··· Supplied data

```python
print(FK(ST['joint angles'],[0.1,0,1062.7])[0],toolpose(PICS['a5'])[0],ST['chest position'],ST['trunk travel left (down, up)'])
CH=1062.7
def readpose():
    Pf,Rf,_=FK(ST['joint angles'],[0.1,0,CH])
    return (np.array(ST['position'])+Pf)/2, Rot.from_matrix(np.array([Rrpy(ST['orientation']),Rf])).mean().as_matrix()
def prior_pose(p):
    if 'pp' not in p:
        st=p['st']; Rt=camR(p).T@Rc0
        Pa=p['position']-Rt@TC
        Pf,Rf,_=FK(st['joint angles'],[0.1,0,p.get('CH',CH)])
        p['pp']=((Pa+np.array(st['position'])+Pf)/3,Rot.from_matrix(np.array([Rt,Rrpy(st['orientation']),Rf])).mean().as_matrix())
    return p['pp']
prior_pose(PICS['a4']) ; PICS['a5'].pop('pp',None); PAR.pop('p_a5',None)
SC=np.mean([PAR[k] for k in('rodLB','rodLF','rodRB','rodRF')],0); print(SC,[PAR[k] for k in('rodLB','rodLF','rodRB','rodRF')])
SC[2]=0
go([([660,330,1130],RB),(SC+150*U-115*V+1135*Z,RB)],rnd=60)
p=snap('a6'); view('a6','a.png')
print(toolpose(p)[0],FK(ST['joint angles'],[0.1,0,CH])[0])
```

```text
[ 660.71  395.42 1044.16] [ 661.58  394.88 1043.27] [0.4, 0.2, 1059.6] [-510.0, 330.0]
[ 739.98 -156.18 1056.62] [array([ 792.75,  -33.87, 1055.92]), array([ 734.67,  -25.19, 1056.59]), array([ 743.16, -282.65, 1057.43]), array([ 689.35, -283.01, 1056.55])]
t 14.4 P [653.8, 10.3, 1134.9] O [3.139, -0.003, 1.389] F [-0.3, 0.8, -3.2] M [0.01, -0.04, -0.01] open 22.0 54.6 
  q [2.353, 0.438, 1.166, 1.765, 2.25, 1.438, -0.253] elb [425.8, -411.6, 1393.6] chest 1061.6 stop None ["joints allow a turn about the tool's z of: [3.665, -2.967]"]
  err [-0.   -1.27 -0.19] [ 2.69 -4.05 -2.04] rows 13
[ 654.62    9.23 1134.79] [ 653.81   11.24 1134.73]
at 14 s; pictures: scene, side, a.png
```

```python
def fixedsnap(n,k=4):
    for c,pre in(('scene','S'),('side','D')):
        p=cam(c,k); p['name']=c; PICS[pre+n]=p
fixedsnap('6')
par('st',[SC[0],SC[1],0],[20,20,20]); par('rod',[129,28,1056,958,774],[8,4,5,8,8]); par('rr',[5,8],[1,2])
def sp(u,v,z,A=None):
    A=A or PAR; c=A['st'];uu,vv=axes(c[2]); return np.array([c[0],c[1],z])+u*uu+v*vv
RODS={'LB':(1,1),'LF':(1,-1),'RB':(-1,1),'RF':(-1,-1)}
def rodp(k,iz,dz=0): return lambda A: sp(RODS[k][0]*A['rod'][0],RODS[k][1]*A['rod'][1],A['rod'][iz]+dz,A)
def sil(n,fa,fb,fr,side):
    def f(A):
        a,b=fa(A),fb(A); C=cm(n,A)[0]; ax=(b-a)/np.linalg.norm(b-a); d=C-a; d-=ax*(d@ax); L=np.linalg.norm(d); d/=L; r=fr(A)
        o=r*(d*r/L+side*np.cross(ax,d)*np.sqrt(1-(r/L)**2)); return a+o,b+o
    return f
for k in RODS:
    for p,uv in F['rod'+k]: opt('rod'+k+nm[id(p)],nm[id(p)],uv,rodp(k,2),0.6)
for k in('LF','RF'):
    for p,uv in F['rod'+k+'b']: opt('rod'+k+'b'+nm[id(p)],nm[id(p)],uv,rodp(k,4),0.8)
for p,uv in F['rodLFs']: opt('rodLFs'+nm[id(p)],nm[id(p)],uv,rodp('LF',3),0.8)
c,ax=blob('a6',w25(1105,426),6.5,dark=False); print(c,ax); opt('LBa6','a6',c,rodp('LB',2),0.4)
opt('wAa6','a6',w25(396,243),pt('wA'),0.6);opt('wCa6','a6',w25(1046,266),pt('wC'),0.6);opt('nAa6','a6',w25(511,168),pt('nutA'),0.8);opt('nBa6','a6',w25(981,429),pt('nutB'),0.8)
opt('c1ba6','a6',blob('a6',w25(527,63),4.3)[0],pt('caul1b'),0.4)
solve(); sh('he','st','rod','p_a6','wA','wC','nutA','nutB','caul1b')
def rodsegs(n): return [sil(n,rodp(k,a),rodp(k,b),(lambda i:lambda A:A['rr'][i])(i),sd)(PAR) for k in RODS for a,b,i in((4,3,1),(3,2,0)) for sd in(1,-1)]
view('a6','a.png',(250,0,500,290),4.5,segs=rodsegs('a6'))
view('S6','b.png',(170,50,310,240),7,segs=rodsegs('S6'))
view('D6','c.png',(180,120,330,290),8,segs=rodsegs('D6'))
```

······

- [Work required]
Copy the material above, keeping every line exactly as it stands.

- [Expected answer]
```python
print(FK(ST['joint angles'],[0.1,0,1062.7])[0],toolpose(PICS['a5'])[0],ST['chest position'],ST['trunk travel left (down, up)'])
CH=1062.7
def readpose():
    Pf,Rf,_=FK(ST['joint angles'],[0.1,0,CH])
    return (np.array(ST['position'])+Pf)/2, Rot.from_matrix(np.array([Rrpy(ST['orientation']),Rf])).mean().as_matrix()
def prior_pose(p):
    if 'pp' not in p:
        st=p['st']; Rt=camR(p).T@Rc0
        Pa=p['position']-Rt@TC
        Pf,Rf,_=FK(st['joint angles'],[0.1,0,p.get('CH',CH)])
        p['pp']=((Pa+np.array(st['position'])+Pf)/3,Rot.from_matrix(np.array([Rt,Rrpy(st['orientation']),Rf])).mean().as_matrix())
    return p['pp']
prior_pose(PICS['a4']) ; PICS['a5'].pop('pp',None); PAR.pop('p_a5',None)
SC=np.mean([PAR[k] for k in('rodLB','rodLF','rodRB','rodRF')],0); print(SC,[PAR[k] for k in('rodLB','rodLF','rodRB','rodRF')])
SC[2]=0
go([([660,330,1130],RB),(SC+150*U-115*V+1135*Z,RB)],rnd=60)
p=snap('a6'); view('a6','a.png')
print(toolpose(p)[0],FK(ST['joint angles'],[0.1,0,CH])[0])
```

```text
[ 660.71  395.42 1044.16] [ 661.58  394.88 1043.27] [0.4, 0.2, 1059.6] [-510.0, 330.0]
[ 739.98 -156.18 1056.62] [array([ 792.75,  -33.87, 1055.92]), array([ 734.67,  -25.19, 1056.59]), array([ 743.16, -282.65, 1057.43]), array([ 689.35, -283.01, 1056.55])]
t 14.4 P [653.8, 10.3, 1134.9] O [3.139, -0.003, 1.389] F [-0.3, 0.8, -3.2] M [0.01, -0.04, -0.01] open 22.0 54.6 
  q [2.353, 0.438, 1.166, 1.765, 2.25, 1.438, -0.253] elb [425.8, -411.6, 1393.6] chest 1061.6 stop None ["joints allow a turn about the tool's z of: [3.665, -2.967]"]
  err [-0.   -1.27 -0.19] [ 2.69 -4.05 -2.04] rows 13
[ 654.62    9.23 1134.79] [ 653.81   11.24 1134.73]
at 14 s; pictures: scene, side, a.png
```

```python
def fixedsnap(n,k=4):
    for c,pre in(('scene','S'),('side','D')):
        p=cam(c,k); p['name']=c; PICS[pre+n]=p
fixedsnap('6')
par('st',[SC[0],SC[1],0],[20,20,20]); par('rod',[129,28,1056,958,774],[8,4,5,8,8]); par('rr',[5,8],[1,2])
def sp(u,v,z,A=None):
    A=A or PAR; c=A['st'];uu,vv=axes(c[2]); return np.array([c[0],c[1],z])+u*uu+v*vv
RODS={'LB':(1,1),'LF':(1,-1),'RB':(-1,1),'RF':(-1,-1)}
def rodp(k,iz,dz=0): return lambda A: sp(RODS[k][0]*A['rod'][0],RODS[k][1]*A['rod'][1],A['rod'][iz]+dz,A)
def sil(n,fa,fb,fr,side):
    def f(A):
        a,b=fa(A),fb(A); C=cm(n,A)[0]; ax=(b-a)/np.linalg.norm(b-a); d=C-a; d-=ax*(d@ax); L=np.linalg.norm(d); d/=L; r=fr(A)
        o=r*(d*r/L+side*np.cross(ax,d)*np.sqrt(1-(r/L)**2)); return a+o,b+o
    return f
for k in RODS:
    for p,uv in F['rod'+k]: opt('rod'+k+nm[id(p)],nm[id(p)],uv,rodp(k,2),0.6)
for k in('LF','RF'):
    for p,uv in F['rod'+k+'b']: opt('rod'+k+'b'+nm[id(p)],nm[id(p)],uv,rodp(k,4),0.8)
for p,uv in F['rodLFs']: opt('rodLFs'+nm[id(p)],nm[id(p)],uv,rodp('LF',3),0.8)
c,ax=blob('a6',w25(1105,426),6.5,dark=False); print(c,ax); opt('LBa6','a6',c,rodp('LB',2),0.4)
opt('wAa6','a6',w25(396,243),pt('wA'),0.6);opt('wCa6','a6',w25(1046,266),pt('wC'),0.6);opt('nAa6','a6',w25(511,168),pt('nutA'),0.8);opt('nBa6','a6',w25(981,429),pt('nutB'),0.8)
opt('c1ba6','a6',blob('a6',w25(527,63),4.3)[0],pt('caul1b'),0.4)
solve(); sh('he','st','rod','p_a6','wA','wC','nutA','nutB','caul1b')
def rodsegs(n): return [sil(n,rodp(k,a),rodp(k,b),(lambda i:lambda A:A['rr'][i])(i),sd)(PAR) for k in RODS for a,b,i in((4,3,1),(3,2,0)) for sd in(1,-1)]
view('a6','a.png',(250,0,500,290),4.5,segs=rodsegs('a6'))
view('S6','b.png',(170,50,310,240),7,segs=rodsegs('S6'))
view('D6','c.png',(180,120,330,290),8,segs=rodsegs('D6'))
```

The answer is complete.